You are viewing documentation for the old version 2.20 of Analyse-it. If you are using version 3.00 or later we recommend you go to the 1-way ANOVA.
ANALYSE-IT 2.20 > USER GUIDE

1-way ANOVA

This procedure is available in both the Analyse-it Standard and the Analyse-it Method Evaluation edition

1-way ANOVA is a test for a difference in central location (mean) between two or more independent samples.

The requirements of the test are:

  • Two or more independent samples measured on a continuous scale.
  • Samples are from a population with a normal distribution and must have the same variance, also known as homogeneity of variance.


Arranging the dataset

Data in existing Excel worksheets can be used and should be arranged in a List dataset layout or Table dataset layout. The dataset must contain a continuous scale variable and a nominal/ordinal scale variable containing two or more independent groups.

When entering new data we recommend using New Dataset to create a new 2 variables (1 categorical) dataset ready for data entry.

Using the test

To start the test:

  1. Excel 2007:
    Select any cell in the range containing the dataset to analyse, then click Compare Groups on the Analyse-it tab, then click 1-way ANOVA.
  2. Excel 97, 2000, 2002 & 2003:
    Select any cell in the range containing the dataset to analyse, then click Analyse on the Analyse-it toolbar, click Compare Groups then click 1-way ANOVA.

  3. If the dataset is arranged using the table layout:
    Tick samples to compare in Variable - Groups.

    If the dataset is arranged using the list layout:
    Click Variable and select the variables to compare, then click Factor and select the independent variable containing the groups to compare.

  4. Click OK to run the test.

The report shows the number of observations analysed, and, if applicable, how many missing values were excluded. Summary statistics, including pooled standard error, are shown for each sample.

METHOD The pooled standard error is calculated from the pooled variance which is based upon all the observations and so if a better estimate than the variance calculated separately for each sample.
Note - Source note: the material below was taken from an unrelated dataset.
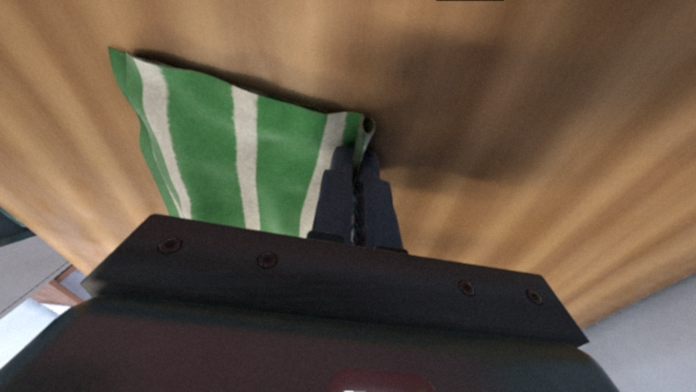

An analysis of variance table is shown which partitions the total variance into components between and within the samples (residual or error variance). The between- and within- sample variances are compared with an F-test to determine if they are different. The p-value is the probability of rejecting the null hypothesis, that the samples have the same mean, when it is in fact true. A significant p-value implies that at least two samples have different means. To determine which samples differ perform multiple comparisons.

A simpler way of understanding how the table relates to the hypothesis of testing for a difference in means is that the total variation is the variance when a model is fitted with a common mean for all the samples, the residual variation is the variance when a model is fitted to the mean of each sample. Therefore the between variation is the difference between these two models, the increase in variance by fitting of the model with a common mean.

Comparing groups with multiple comparisons

Multiple comparisons allow pairs of samples to be compared to determine which have different means.

When a hypothesis test is performed the probability of rejecting the null hypothesis, when it is in fact true is given by the p-value. It is usual to declare the p-value significant when it is smaller than a say an alpha of 0.05. If multiple hypothesis tests are performed with an alpha of 0.05 then the more tests are performed the more chance of rejecting at least one null hypothesis. It is often desirable to control the overall probability of making a false rejection of the null hypothesis at a given level for all the comparisons. To control the overall type I error various methods are available:

  • Tukey, recommended when comparing all pairs.
  • Dunnett, recommended when comparing against a control.
  • Scheffe, useful if planning on performing more than just pairwise or against a control comparisons. Overly conservative.
  • Bonferroni, equivalent to performing t-tests on each pair of groups, except it adjusts for the number of comparisons to control the overall type I error. Conservative.
  • LSD is equivalent to performing t-tests on each pair of groups, and offers no control of the overall type I error. It should only be used if the ANOVA p-value is significant.

To calculate multiple comparisons:

  1. If the 1-way ANOVA dialog box is not visible click Edit on the Analyse-it tab/toolbar.
  2. Click Contrasts then select All pairwise to compare each group against each other, or select Many against control to compare each group against a control group.
  3. Click Error protection then select Tukey, Dunnett, Scheffe, Bonferroni or LSD.
  4. If contrasting Many against a control, click Control group then select the group to use as the control against which all other groups will be contrasted.
  5. Enter Confidence interval, as percentage between 50 and 100 excluding the % sign, for the confidence interval around the difference between the groups.
  6. Click OK.

The samples compared, difference between the means and the confidence interval are shown. If the confidence interval does not span zero then the difference is significant.

To disable multiple comparisons:

  1. If the 1-way ANOVA dialog box is not visible click Edit on the Analyse-it tab/toolbar.
  2. Click Contrasts then select None.
  3. Click OK.

References to further reading

  1. Handbook of Parametric and Nonparametric Statistical Procedures(3rd edition)
    David J. Sheskin, ISBN 1-58488-440-1 2003; 667.
  2. Designing Experiments and Analyzing Data
    Maxwell S.E., Delaney H.D. ISBN 0-534-10374-X 1989.